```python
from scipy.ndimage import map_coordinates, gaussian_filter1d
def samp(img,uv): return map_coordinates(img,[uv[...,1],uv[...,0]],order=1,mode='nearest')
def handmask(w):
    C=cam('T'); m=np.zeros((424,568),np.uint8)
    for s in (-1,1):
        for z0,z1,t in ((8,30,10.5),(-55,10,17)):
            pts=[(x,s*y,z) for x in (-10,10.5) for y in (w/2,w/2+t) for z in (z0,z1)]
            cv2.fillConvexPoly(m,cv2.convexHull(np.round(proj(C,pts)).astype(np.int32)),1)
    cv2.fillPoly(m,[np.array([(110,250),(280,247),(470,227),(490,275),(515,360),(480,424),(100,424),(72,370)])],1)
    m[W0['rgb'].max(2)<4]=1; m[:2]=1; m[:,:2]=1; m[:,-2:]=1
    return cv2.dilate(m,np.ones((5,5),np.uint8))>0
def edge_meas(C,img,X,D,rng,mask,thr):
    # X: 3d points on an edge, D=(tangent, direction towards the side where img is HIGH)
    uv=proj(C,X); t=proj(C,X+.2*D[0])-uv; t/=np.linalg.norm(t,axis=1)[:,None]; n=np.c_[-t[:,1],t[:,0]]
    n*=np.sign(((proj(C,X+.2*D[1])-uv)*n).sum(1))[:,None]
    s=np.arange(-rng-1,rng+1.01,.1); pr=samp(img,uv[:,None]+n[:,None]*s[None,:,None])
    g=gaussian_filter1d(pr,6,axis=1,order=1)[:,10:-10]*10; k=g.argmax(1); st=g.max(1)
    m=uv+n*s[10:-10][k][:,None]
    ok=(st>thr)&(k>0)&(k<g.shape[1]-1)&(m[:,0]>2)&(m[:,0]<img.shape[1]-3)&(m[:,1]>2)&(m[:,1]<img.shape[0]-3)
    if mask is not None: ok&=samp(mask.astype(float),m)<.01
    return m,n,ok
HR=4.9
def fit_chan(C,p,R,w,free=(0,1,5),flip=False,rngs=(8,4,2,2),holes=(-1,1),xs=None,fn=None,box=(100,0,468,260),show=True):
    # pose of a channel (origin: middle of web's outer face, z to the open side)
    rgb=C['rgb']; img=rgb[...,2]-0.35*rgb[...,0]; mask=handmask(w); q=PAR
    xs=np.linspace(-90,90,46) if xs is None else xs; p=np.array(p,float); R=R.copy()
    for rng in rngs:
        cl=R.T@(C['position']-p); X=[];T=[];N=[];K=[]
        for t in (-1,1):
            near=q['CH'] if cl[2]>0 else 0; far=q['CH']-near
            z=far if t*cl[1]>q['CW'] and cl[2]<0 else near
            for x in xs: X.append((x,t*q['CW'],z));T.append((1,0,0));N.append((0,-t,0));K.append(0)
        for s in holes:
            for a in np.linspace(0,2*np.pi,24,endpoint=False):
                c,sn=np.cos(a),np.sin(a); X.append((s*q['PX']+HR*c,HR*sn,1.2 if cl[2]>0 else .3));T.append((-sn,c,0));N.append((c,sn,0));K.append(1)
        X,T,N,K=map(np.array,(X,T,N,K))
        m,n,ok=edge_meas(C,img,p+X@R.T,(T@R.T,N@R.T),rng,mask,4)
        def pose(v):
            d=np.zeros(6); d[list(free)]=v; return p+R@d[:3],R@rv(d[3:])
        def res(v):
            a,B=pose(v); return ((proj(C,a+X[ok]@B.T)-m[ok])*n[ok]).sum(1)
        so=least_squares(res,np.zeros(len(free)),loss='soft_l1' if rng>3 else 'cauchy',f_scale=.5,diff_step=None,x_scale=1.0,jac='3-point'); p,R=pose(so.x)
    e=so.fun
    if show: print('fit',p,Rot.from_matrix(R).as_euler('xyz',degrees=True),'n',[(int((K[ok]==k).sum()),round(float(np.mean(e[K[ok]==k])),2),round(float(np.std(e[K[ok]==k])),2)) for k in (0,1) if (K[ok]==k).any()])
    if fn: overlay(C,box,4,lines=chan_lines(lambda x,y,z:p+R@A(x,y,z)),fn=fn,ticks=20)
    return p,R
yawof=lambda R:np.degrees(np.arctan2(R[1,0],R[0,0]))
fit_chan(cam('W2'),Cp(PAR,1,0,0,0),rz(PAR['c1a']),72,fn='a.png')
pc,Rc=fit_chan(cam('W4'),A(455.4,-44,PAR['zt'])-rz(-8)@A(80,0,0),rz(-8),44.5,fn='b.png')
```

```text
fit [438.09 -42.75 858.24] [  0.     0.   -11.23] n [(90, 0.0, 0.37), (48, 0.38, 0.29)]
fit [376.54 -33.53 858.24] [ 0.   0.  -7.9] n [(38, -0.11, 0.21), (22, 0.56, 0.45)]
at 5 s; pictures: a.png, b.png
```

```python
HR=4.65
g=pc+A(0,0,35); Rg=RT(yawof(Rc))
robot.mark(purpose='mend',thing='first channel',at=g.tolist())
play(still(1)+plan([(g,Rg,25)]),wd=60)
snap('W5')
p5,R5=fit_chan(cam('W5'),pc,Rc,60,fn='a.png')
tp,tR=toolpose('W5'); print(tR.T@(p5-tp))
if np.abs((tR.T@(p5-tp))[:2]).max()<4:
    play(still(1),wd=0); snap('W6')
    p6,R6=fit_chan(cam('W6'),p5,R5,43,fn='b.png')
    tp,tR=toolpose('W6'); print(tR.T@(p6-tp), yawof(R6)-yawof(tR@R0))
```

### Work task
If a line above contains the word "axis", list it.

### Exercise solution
    uv=proj(C,X); t=proj(C,X+.2*D[0])-uv; t/=np.linalg.norm(t,axis=1)[:,None]; n=np.c_[-t[:,1],t[:,0]]
    g=gaussian_filter1d(pr,6,axis=1,order=1)[:,10:-10]*10; k=g.argmax(1); st=g.max(1)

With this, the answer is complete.